That the fluid flow pathway through the fluid ejector 200 includes only a single elongated channel 230 of uniform width connecting the inlet channels 210 a, 210 b to the nozzle 204 (e.g., rather than both a pumping chamber and a distinct descender) means that there is no change in impedance as the fluid flows through the fluid ejector 200. This constant impedance also contributes to the high efficiency operation of the fluid ejector 200. The constant impedance of the fluid flow pathway within the fluid ejector 200 (e.g., the constant impedance of the elongated channel 230) prevents reflection of energy at an interface with mismatched impedance, thereby allowing a larger portion of the energy generated by the actuator 218 to arrive at the nozzle 204. By contrast, in some fluid ejectors, energy can be reflected due to an impedance mismatch at an interface between a pumping chamber and a descender (e.g., between the pumping chamber 106 and the descender 108 of the fluid ejector 100 of FIG. 1 ), reducing the amount of energy supplied by the actuator that arrives at the nozzle.

In addition, the lack of a shallow pumping chamber with horizontal flow in the fluid ejector 200 reduces the inertance I of the fluid ejector as compared to an ejector with such a pumping chamber (e.g., the fluid ejector 100 with pumping chamber 106). The inertance, which is proportional to the length of the channel over its cross sectional area, is further reduced because of the large cross-sectional area (perpendicular to the direction of fluid flow) of the elongated channel 230. This reduction in inertance in turn increases the resonant frequency of the fluid ejector 200. The resonant frequency f_nat of a fluid ejector is given by the following equation; it can be seen that a reduction of inertance enables the actuator to becauses an increase in resonant frequency:

$f_{\mathrm{resonance}}=\frac{1}{2\pi }*\frac{1}{\sqrt{C*I}},$
where C is the compliance of the actuator and I is the fluidic inertance of the fluid ejector. For a fluid ejector with a smaller I, C can be bigger (e.g., the actuator can be softer) while still achieving a desired resonant frequency. Because a softer actuator requires a smaller voltage to achieve the appropriate deflection volume for a target drop size, the decrease in fluidic inertance allows an increase in actuator compliance thereby leading to a more efficient jet (e.g., the ratio of energy out to energy in) operating at a given target resonance frequency. The energy out of the fluid ejector (given as ½mv²) remains the same regardless of resonant frequency. However, for the same ink and same sized actuator, the energy in (given as ½cV², where c is the capacitance and V is the voltage) is lower, because the voltage can be lower given the higher resonant frequency.

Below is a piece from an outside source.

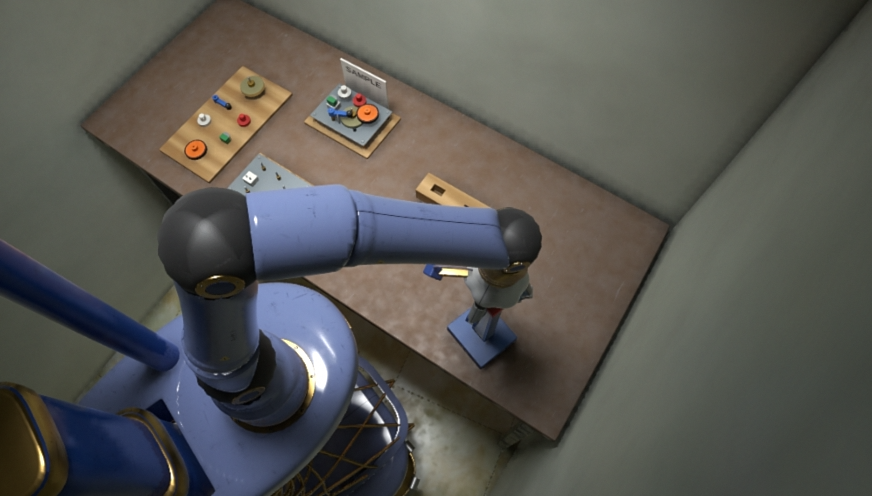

The presence of a single elongated channel 230 also enables high efficiency operation in that the fluid flow pathway through the fluid ejector 200 is deep in the direction of fluid flow, thus presenting low resistance to the flow of fluid through the fluid ejector 200. With low resistance in the fluid flow pathway through the fluid ejector 200, little of the energy supplied by the actuator 218 is lost. By contrast, in some fluid ejectors, the presence of a shallow pumping chamber (e.g., the pumping chamber 106 of the fluid ejector 100 of FIG. 1 ) generates resistance to fluid flow, thus absorbing some of the energy generated by the actuator and causing less of the generated energy to contribute to fluid flow to the nozzle.

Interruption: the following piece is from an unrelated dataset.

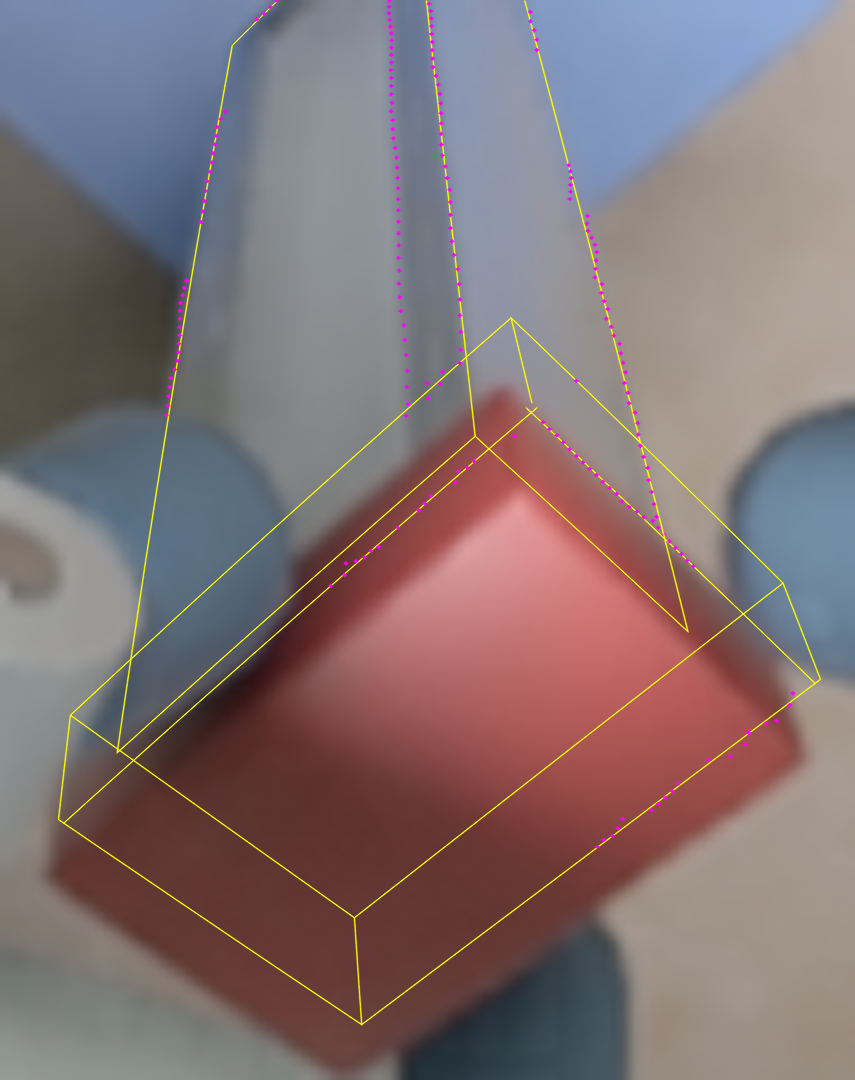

The elongated channel 230 presents a low resistance to the fluid flowing through the fluid ejector 200, also contributing to the energy efficiency of the ejector. As fluid flows along a channel, viscous loss occurs due to the interaction between the fluid and the walls of the channel, causing a loss of energy. As a channel is made wider, the resistance presented by the walls of the channel decreases, but the volume of the channel increases, which also absorbs energy. The size (e.g., width, height, or both) of the elongated channel 230 is balanced to reduce channel volume while also reducing the surface area of the walls of the channel, thereby reducing the amount of energy absorbed by fluid flow through the elongated channel 230. The balance between resistive energy loss and volume energy absorption changes with both cross-sectional area of the elongated channel 230 and length of the elongated channel 230. For instance, the width of the elongated channel can be between 100 μm and 300 μm and the length of the elongated channel can be between 300 μm and 1000 μm.

The relative sizes of the inlet channels 210 a, 210 b, recirculation channels 214 a, 214 b, and the elongated channel 230 contribute to the performance of the fluid ejector 200. The ratio of cross sectional areas contributes to the amount of energy lost out the inlet channels 210 a, 210 b and recirculation channels 214 a, 214 b. The inertance of the inlet channels 210 a, 210 b and recirculation channels 214 a, 214 b, which is proportional to the length of the channel divided by its cross sectional area, contributes to the speed with which the fluid ejector 200 can be refilled after jetting.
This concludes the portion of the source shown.